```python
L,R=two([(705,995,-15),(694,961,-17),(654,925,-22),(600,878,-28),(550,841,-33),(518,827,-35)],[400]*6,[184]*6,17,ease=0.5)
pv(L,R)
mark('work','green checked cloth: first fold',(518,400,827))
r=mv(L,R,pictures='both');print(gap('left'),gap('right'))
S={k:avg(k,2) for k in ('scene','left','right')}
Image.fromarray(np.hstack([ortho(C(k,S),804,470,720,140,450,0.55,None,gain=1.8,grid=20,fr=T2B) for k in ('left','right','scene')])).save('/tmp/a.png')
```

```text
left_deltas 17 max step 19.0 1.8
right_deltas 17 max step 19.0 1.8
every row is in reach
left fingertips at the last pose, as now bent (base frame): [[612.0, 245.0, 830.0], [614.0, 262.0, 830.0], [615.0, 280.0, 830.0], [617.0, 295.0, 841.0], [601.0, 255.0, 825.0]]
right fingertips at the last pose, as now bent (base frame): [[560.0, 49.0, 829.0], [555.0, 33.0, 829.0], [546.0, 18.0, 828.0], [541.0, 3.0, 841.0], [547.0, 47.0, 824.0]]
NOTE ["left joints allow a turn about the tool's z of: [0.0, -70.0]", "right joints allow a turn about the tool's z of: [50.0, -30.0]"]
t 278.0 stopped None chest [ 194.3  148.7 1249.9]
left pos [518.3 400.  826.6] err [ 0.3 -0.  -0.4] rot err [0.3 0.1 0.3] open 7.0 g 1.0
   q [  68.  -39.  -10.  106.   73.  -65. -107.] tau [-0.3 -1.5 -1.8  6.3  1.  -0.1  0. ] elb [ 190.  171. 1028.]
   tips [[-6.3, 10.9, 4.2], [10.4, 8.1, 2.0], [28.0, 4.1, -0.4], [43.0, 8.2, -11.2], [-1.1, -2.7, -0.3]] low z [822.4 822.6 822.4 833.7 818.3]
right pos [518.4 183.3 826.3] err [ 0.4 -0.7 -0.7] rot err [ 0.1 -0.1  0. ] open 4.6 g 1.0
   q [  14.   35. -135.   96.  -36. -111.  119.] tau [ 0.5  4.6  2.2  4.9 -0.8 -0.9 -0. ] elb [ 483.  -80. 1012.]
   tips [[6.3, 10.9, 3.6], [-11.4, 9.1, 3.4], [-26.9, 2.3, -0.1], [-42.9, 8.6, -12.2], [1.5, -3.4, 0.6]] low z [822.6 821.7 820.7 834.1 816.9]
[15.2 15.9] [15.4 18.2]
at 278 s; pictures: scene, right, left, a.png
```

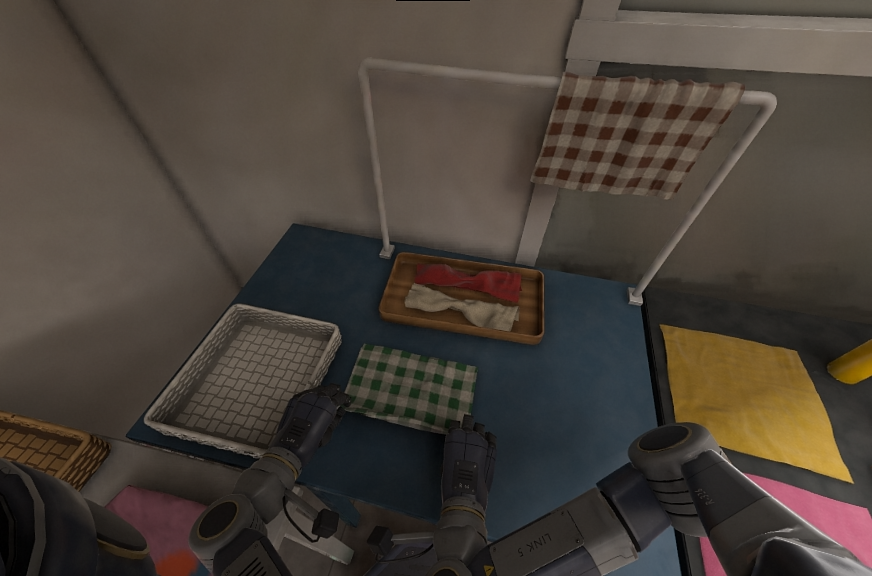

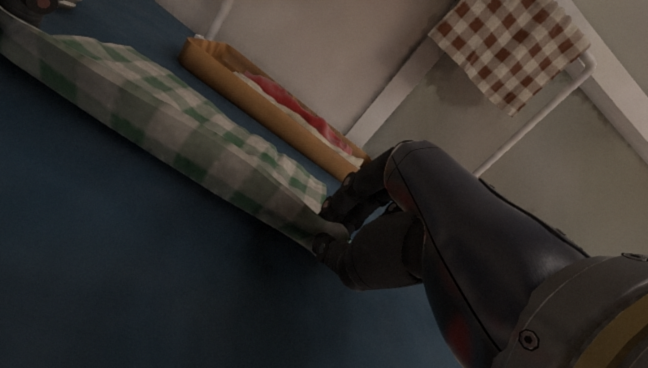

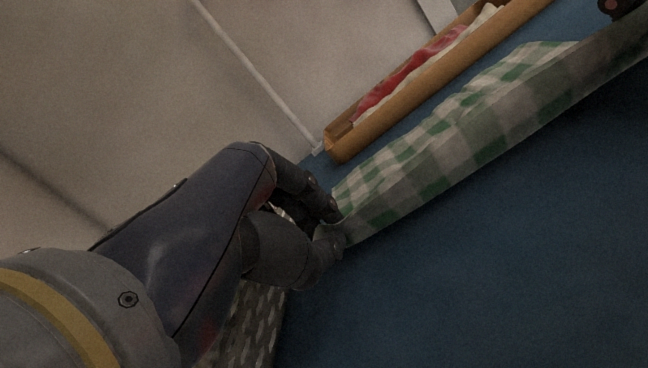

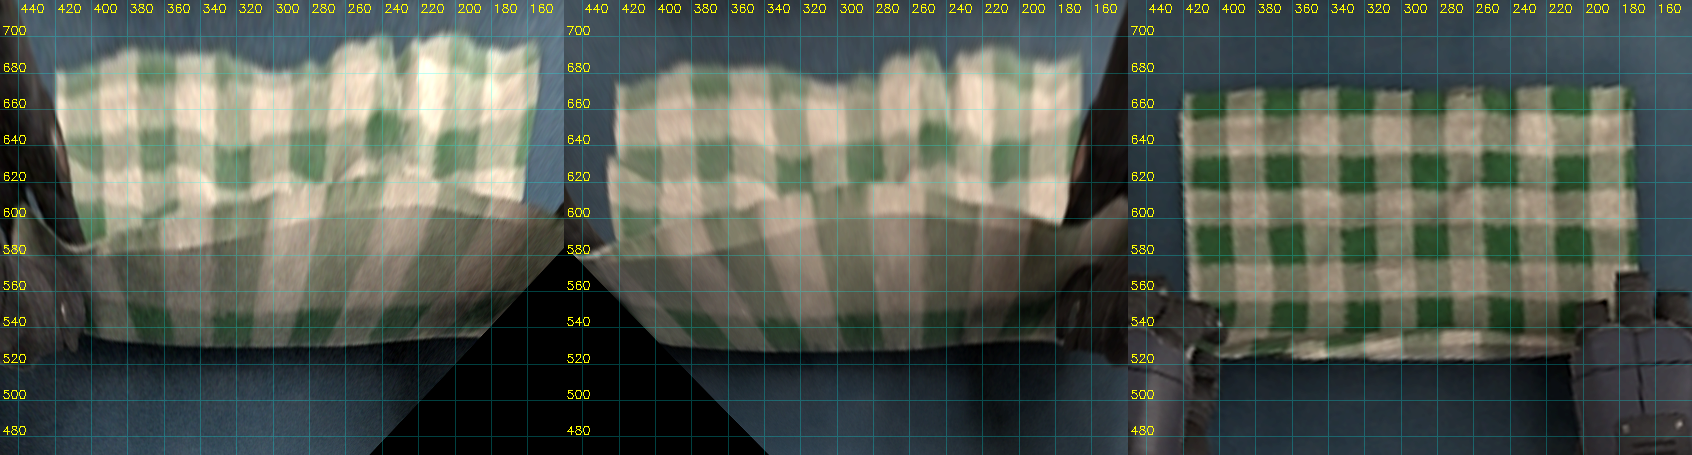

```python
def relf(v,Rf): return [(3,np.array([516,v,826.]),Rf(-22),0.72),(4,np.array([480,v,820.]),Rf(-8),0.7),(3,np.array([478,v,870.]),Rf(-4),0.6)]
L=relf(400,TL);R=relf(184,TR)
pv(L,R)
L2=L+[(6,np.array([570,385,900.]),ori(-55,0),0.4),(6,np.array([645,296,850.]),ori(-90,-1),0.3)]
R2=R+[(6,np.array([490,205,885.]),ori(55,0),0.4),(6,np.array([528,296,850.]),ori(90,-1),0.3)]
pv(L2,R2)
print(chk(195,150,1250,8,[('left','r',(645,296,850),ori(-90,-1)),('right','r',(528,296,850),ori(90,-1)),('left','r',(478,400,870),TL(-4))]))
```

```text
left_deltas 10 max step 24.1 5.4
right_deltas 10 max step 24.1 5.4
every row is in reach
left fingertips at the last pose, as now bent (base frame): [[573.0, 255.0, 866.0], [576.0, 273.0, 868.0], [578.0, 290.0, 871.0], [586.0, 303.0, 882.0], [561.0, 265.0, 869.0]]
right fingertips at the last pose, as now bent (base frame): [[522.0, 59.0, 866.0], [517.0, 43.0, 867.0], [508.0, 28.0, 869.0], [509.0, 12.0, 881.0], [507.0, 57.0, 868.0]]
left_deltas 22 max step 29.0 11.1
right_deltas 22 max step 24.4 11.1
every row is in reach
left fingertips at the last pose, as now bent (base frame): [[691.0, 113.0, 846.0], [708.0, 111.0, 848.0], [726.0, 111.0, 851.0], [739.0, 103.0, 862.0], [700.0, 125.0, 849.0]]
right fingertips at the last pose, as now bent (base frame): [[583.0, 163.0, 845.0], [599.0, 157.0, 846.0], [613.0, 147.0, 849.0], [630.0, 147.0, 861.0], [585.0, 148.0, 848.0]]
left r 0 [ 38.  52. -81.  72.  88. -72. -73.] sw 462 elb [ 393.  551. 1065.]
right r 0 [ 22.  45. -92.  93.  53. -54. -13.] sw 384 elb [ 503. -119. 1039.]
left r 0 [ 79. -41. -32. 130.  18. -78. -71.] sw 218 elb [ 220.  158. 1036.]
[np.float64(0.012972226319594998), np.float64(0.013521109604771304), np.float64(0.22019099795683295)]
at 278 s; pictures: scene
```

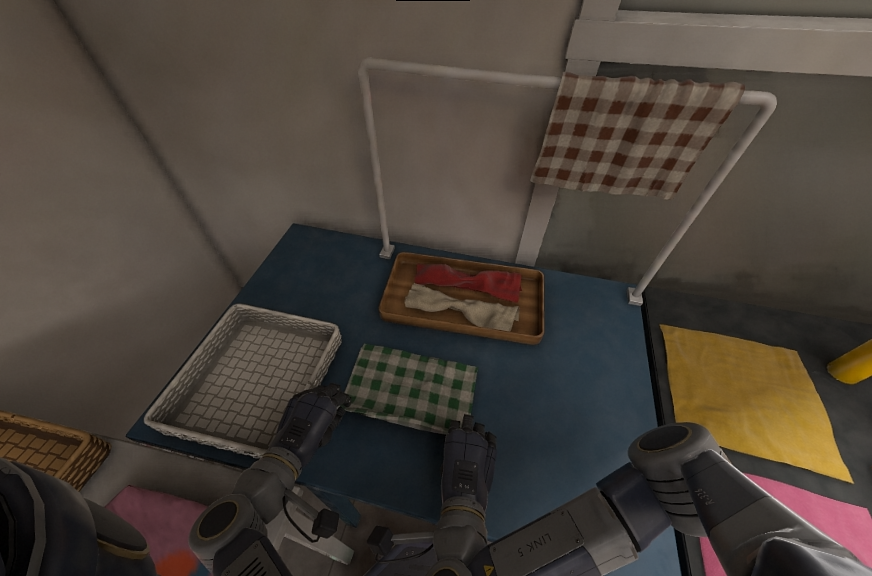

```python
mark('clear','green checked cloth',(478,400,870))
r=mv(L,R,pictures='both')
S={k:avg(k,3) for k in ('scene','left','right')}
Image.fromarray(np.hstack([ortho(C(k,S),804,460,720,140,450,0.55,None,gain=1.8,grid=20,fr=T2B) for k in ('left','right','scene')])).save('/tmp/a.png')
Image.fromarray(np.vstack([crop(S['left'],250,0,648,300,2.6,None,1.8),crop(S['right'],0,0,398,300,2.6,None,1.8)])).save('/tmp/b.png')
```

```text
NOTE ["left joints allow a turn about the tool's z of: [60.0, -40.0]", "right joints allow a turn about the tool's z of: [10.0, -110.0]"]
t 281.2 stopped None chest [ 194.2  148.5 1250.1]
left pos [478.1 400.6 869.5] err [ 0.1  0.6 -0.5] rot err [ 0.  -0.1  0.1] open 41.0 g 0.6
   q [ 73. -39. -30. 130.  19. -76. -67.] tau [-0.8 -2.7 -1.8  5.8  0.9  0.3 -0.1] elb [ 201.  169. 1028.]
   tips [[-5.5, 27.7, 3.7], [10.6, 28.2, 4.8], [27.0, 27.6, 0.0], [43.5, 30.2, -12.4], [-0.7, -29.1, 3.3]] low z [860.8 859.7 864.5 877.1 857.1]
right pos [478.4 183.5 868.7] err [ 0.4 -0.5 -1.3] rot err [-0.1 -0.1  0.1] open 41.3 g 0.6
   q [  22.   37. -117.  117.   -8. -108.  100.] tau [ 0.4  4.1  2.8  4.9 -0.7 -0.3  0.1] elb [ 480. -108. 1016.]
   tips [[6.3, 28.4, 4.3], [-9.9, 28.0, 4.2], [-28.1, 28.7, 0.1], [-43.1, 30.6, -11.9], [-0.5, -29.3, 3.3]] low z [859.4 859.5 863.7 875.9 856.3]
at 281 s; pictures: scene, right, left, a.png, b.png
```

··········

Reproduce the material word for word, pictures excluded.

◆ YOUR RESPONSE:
```python
L,R=two([(705,995,-15),(694,961,-17),(654,925,-22),(600,878,-28),(550,841,-33),(518,827,-35)],[400]*6,[184]*6,17,ease=0.5)
pv(L,R)
mark('work','green checked cloth: first fold',(518,400,827))
r=mv(L,R,pictures='both');print(gap('left'),gap('right'))
S={k:avg(k,2) for k in ('scene','left','right')}
Image.fromarray(np.hstack([ortho(C(k,S),804,470,720,140,450,0.55,None,gain=1.8,grid=20,fr=T2B) for k in ('left','right','scene')])).save('/tmp/a.png')
```

```text
left_deltas 17 max step 19.0 1.8
right_deltas 17 max step 19.0 1.8
every row is in reach
left fingertips at the last pose, as now bent (base frame): [[612.0, 245.0, 830.0], [614.0, 262.0, 830.0], [615.0, 280.0, 830.0], [617.0, 295.0, 841.0], [601.0, 255.0, 825.0]]
right fingertips at the last pose, as now bent (base frame): [[560.0, 49.0, 829.0], [555.0, 33.0, 829.0], [546.0, 18.0, 828.0], [541.0, 3.0, 841.0], [547.0, 47.0, 824.0]]
NOTE ["left joints allow a turn about the tool's z of: [0.0, -70.0]", "right joints allow a turn about the tool's z of: [50.0, -30.0]"]
t 278.0 stopped None chest [ 194.3  148.7 1249.9]
left pos [518.3 400.  826.6] err [ 0.3 -0.  -0.4] rot err [0.3 0.1 0.3] open 7.0 g 1.0
   q [  68.  -39.  -10.  106.   73.  -65. -107.] tau [-0.3 -1.5 -1.8  6.3  1.  -0.1  0. ] elb [ 190.  171. 1028.]
   tips [[-6.3, 10.9, 4.2], [10.4, 8.1, 2.0], [28.0, 4.1, -0.4], [43.0, 8.2, -11.2], [-1.1, -2.7, -0.3]] low z [822.4 822.6 822.4 833.7 818.3]
right pos [518.4 183.3 826.3] err [ 0.4 -0.7 -0.7] rot err [ 0.1 -0.1  0. ] open 4.6 g 1.0
   q [  14.   35. -135.   96.  -36. -111.  119.] tau [ 0.5  4.6  2.2  4.9 -0.8 -0.9 -0. ] elb [ 483.  -80. 1012.]
   tips [[6.3, 10.9, 3.6], [-11.4, 9.1, 3.4], [-26.9, 2.3, -0.1], [-42.9, 8.6, -12.2], [1.5, -3.4, 0.6]] low z [822.6 821.7 820.7 834.1 816.9]
[15.2 15.9] [15.4 18.2]
at 278 s; pictures: scene, right, left, a.png
```





```python
def relf(v,Rf): return [(3,np.array([516,v,826.]),Rf(-22),0.72),(4,np.array([480,v,820.]),Rf(-8),0.7),(3,np.array([478,v,870.]),Rf(-4),0.6)]
L=relf(400,TL);R=relf(184,TR)
pv(L,R)
L2=L+[(6,np.array([570,385,900.]),ori(-55,0),0.4),(6,np.array([645,296,850.]),ori(-90,-1),0.3)]
R2=R+[(6,np.array([490,205,885.]),ori(55,0),0.4),(6,np.array([528,296,850.]),ori(90,-1),0.3)]
pv(L2,R2)
print(chk(195,150,1250,8,[('left','r',(645,296,850),ori(-90,-1)),('right','r',(528,296,850),ori(90,-1)),('left','r',(478,400,870),TL(-4))]))
```

```text
left_deltas 10 max step 24.1 5.4
right_deltas 10 max step 24.1 5.4
every row is in reach
left fingertips at the last pose, as now bent (base frame): [[573.0, 255.0, 866.0], [576.0, 273.0, 868.0], [578.0, 290.0, 871.0], [586.0, 303.0, 882.0], [561.0, 265.0, 869.0]]
right fingertips at the last pose, as now bent (base frame): [[522.0, 59.0, 866.0], [517.0, 43.0, 867.0], [508.0, 28.0, 869.0], [509.0, 12.0, 881.0], [507.0, 57.0, 868.0]]
left_deltas 22 max step 29.0 11.1
right_deltas 22 max step 24.4 11.1
every row is in reach
left fingertips at the last pose, as now bent (base frame): [[691.0, 113.0, 846.0], [708.0, 111.0, 848.0], [726.0, 111.0, 851.0], [739.0, 103.0, 862.0], [700.0, 125.0, 849.0]]
right fingertips at the last pose, as now bent (base frame): [[583.0, 163.0, 845.0], [599.0, 157.0, 846.0], [613.0, 147.0, 849.0], [630.0, 147.0, 861.0], [585.0, 148.0, 848.0]]
left r 0 [ 38.  52. -81.  72.  88. -72. -73.] sw 462 elb [ 393.  551. 1065.]
right r 0 [ 22.  45. -92.  93.  53. -54. -13.] sw 384 elb [ 503. -119. 1039.]
left r 0 [ 79. -41. -32. 130.  18. -78. -71.] sw 218 elb [ 220.  158. 1036.]
[np.float64(0.012972226319594998), np.float64(0.013521109604771304), np.float64(0.22019099795683295)]
at 278 s; pictures: scene
```


```python
mark('clear','green checked cloth',(478,400,870))
r=mv(L,R,pictures='both')
S={k:avg(k,3) for k in ('scene','left','right')}
Image.fromarray(np.hstack([ortho(C(k,S),804,460,720,140,450,0.55,None,gain=1.8,grid=20,fr=T2B) for k in ('left','right','scene')])).save('/tmp/a.png')
Image.fromarray(np.vstack([crop(S['left'],250,0,648,300,2.6,None,1.8),crop(S['right'],0,0,398,300,2.6,None,1.8)])).save('/tmp/b.png')
```

```text
NOTE ["left joints allow a turn about the tool's z of: [60.0, -40.0]", "right joints allow a turn about the tool's z of: [10.0, -110.0]"]
t 281.2 stopped None chest [ 194.2  148.5 1250.1]
left pos [478.1 400.6 869.5] err [ 0.1  0.6 -0.5] rot err [ 0.  -0.1  0.1] open 41.0 g 0.6
   q [ 73. -39. -30. 130.  19. -76. -67.] tau [-0.8 -2.7 -1.8  5.8  0.9  0.3 -0.1] elb [ 201.  169. 1028.]
   tips [[-5.5, 27.7, 3.7], [10.6, 28.2, 4.8], [27.0, 27.6, 0.0], [43.5, 30.2, -12.4], [-0.7, -29.1, 3.3]] low z [860.8 859.7 864.5 877.1 857.1]
right pos [478.4 183.5 868.7] err [ 0.4 -0.5 -1.3] rot err [-0.1 -0.1  0.1] open 41.3 g 0.6
   q [  22.   37. -117.  117.   -8. -108.  100.] tau [ 0.4  4.1  2.8  4.9 -0.7 -0.3  0.1] elb [ 480. -108. 1016.]
   tips [[6.3, 28.4, 4.3], [-9.9, 28.0, 4.2], [-28.1, 28.7, 0.1], [-43.1, 30.6, -11.9], [-0.5, -29.3, 3.3]] low z [859.4 859.5 863.7 875.9 856.3]
at 281 s; pictures: scene, right, left, a.png, b.png
```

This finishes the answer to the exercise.